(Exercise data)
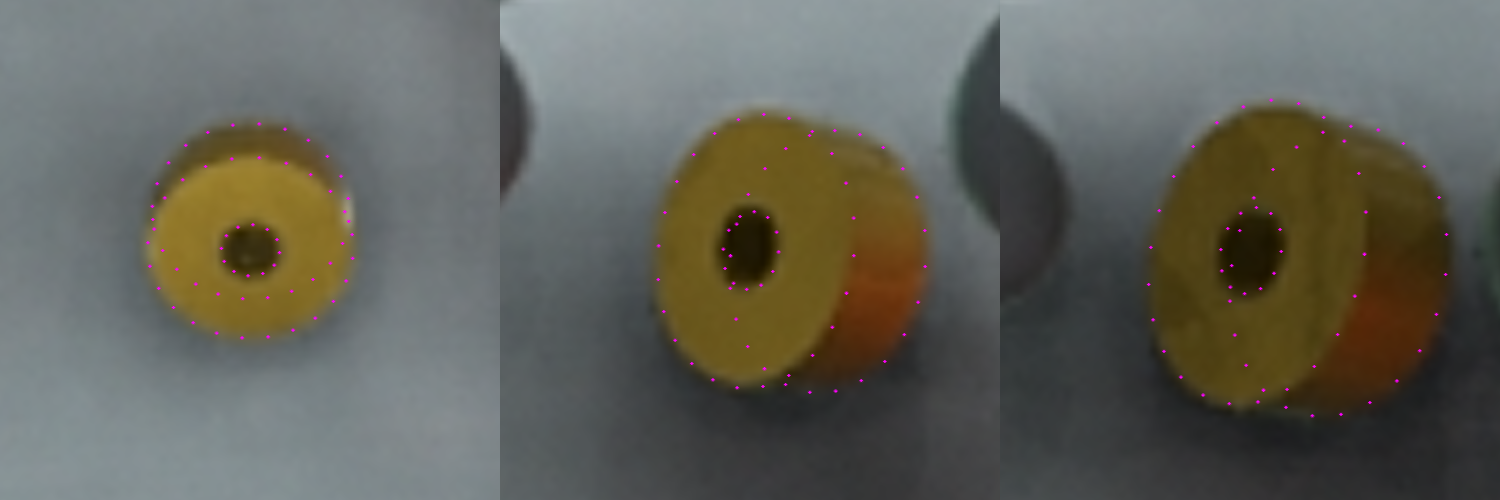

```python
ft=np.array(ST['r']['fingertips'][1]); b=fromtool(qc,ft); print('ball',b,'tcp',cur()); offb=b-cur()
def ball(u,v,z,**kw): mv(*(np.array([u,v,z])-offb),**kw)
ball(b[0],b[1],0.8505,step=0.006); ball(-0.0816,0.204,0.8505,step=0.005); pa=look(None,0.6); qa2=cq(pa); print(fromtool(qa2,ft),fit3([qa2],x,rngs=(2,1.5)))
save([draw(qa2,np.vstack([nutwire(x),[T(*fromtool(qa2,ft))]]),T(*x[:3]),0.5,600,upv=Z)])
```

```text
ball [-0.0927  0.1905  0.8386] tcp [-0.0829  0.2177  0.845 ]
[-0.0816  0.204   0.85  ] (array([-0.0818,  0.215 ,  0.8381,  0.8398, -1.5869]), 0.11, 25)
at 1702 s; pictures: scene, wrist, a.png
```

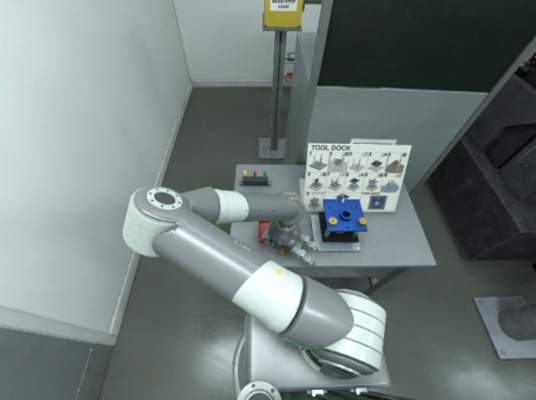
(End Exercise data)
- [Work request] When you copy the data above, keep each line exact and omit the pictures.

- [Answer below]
```python
ft=np.array(ST['r']['fingertips'][1]); b=fromtool(qc,ft); print('ball',b,'tcp',cur()); offb=b-cur()
def ball(u,v,z,**kw): mv(*(np.array([u,v,z])-offb),**kw)
ball(b[0],b[1],0.8505,step=0.006); ball(-0.0816,0.204,0.8505,step=0.005); pa=look(None,0.6); qa2=cq(pa); print(fromtool(qa2,ft),fit3([qa2],x,rngs=(2,1.5)))
save([draw(qa2,np.vstack([nutwire(x),[T(*fromtool(qa2,ft))]]),T(*x[:3]),0.5,600,upv=Z)])
```

```text
ball [-0.0927  0.1905  0.8386] tcp [-0.0829  0.2177  0.845 ]
[-0.0816  0.204   0.85  ] (array([-0.0818,  0.215 ,  0.8381,  0.8398, -1.5869]), 0.11, 25)
at 1702 s; pictures: scene, wrist, a.png
```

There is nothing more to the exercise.